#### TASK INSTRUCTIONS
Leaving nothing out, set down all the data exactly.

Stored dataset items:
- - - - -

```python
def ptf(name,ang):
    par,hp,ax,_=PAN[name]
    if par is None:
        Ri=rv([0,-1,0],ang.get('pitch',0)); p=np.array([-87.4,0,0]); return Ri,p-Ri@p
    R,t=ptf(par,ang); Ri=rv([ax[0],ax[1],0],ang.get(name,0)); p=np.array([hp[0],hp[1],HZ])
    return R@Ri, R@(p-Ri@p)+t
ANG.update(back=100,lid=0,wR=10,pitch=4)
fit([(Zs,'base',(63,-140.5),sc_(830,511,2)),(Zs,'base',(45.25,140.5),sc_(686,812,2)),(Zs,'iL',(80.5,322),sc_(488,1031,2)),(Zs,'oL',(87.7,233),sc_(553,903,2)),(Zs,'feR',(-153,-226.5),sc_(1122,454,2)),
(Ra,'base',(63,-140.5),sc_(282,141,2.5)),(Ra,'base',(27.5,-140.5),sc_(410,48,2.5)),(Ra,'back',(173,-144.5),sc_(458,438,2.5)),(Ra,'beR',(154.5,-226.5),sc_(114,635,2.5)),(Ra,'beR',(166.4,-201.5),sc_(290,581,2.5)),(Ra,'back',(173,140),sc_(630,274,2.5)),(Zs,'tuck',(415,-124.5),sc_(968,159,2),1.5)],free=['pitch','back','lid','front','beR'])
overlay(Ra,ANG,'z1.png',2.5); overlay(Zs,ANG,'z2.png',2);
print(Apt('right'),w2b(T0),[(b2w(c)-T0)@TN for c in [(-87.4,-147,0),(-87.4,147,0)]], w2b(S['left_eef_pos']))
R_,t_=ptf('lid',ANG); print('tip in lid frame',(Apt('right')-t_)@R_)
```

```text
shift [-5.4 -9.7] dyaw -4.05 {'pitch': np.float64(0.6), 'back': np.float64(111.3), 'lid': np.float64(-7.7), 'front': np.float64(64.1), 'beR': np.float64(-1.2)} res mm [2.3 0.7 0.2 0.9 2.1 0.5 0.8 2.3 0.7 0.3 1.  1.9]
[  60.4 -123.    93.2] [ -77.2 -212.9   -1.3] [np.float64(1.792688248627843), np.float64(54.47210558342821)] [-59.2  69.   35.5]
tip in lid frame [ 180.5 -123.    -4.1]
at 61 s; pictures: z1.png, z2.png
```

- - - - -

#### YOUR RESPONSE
```python
def ptf(name,ang):
    par,hp,ax,_=PAN[name]
    if par is None:
        Ri=rv([0,-1,0],ang.get('pitch',0)); p=np.array([-87.4,0,0]); return Ri,p-Ri@p
    R,t=ptf(par,ang); Ri=rv([ax[0],ax[1],0],ang.get(name,0)); p=np.array([hp[0],hp[1],HZ])
    return R@Ri, R@(p-Ri@p)+t
ANG.update(back=100,lid=0,wR=10,pitch=4)
fit([(Zs,'base',(63,-140.5),sc_(830,511,2)),(Zs,'base',(45.25,140.5),sc_(686,812,2)),(Zs,'iL',(80.5,322),sc_(488,1031,2)),(Zs,'oL',(87.7,233),sc_(553,903,2)),(Zs,'feR',(-153,-226.5),sc_(1122,454,2)),
(Ra,'base',(63,-140.5),sc_(282,141,2.5)),(Ra,'base',(27.5,-140.5),sc_(410,48,2.5)),(Ra,'back',(173,-144.5),sc_(458,438,2.5)),(Ra,'beR',(154.5,-226.5),sc_(114,635,2.5)),(Ra,'beR',(166.4,-201.5),sc_(290,581,2.5)),(Ra,'back',(173,140),sc_(630,274,2.5)),(Zs,'tuck',(415,-124.5),sc_(968,159,2),1.5)],free=['pitch','back','lid','front','beR'])
overlay(Ra,ANG,'z1.png',2.5); overlay(Zs,ANG,'z2.png',2);
print(Apt('right'),w2b(T0),[(b2w(c)-T0)@TN for c in [(-87.4,-147,0),(-87.4,147,0)]], w2b(S['left_eef_pos']))
R_,t_=ptf('lid',ANG); print('tip in lid frame',(Apt('right')-t_)@R_)
```

```text
shift [-5.4 -9.7] dyaw -4.05 {'pitch': np.float64(0.6), 'back': np.float64(111.3), 'lid': np.float64(-7.7), 'front': np.float64(64.1), 'beR': np.float64(-1.2)} res mm [2.3 0.7 0.2 0.9 2.1 0.5 0.8 2.3 0.7 0.3 1.  1.9]
[  60.4 -123.    93.2] [ -77.2 -212.9   -1.3] [np.float64(1.792688248627843), np.float64(54.47210558342821)] [-59.2  69.   35.5]
tip in lid frame [ 180.5 -123.    -4.1]
at 61 s; pictures: z1.png, z2.png
```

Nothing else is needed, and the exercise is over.